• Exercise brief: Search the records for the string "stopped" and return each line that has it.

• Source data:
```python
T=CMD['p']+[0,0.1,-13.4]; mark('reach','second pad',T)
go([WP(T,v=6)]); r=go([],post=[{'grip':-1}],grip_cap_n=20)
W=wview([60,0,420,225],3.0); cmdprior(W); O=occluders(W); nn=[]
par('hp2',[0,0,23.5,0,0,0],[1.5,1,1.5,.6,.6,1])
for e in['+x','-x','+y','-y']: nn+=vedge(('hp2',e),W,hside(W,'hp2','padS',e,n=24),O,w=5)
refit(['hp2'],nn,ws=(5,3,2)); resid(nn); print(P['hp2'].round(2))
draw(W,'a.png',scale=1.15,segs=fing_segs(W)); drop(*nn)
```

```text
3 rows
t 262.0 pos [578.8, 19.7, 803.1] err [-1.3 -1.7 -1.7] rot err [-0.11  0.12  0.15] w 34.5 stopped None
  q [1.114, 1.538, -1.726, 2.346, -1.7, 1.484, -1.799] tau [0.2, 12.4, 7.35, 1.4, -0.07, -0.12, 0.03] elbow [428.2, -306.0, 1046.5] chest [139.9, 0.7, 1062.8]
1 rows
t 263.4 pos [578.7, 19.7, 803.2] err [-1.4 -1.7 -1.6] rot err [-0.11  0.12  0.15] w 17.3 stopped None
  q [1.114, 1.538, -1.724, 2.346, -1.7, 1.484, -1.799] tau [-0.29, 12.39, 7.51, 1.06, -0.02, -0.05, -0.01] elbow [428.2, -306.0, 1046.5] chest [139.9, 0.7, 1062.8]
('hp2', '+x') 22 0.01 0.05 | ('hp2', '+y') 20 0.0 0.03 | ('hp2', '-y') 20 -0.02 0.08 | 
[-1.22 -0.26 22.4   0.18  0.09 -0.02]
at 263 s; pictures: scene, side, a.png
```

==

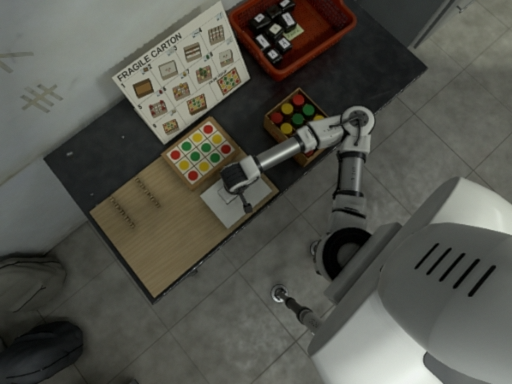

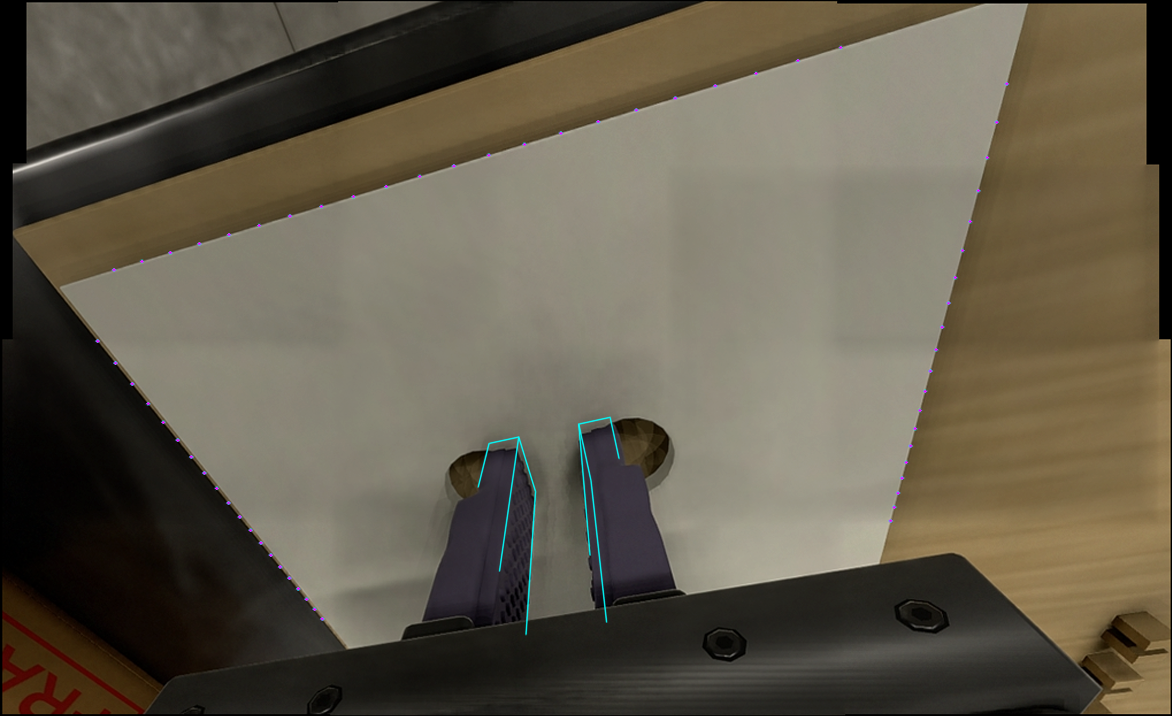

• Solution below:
t 262.0 pos [578.8, 19.7, 803.1] err [-1.3 -1.7 -1.7] rot err [-0.11  0.12  0.15] w 34.5 stopped None
t 263.4 pos [578.7, 19.7, 803.2] err [-1.4 -1.7 -1.6] rot err [-0.11  0.12  0.15] w 17.3 stopped None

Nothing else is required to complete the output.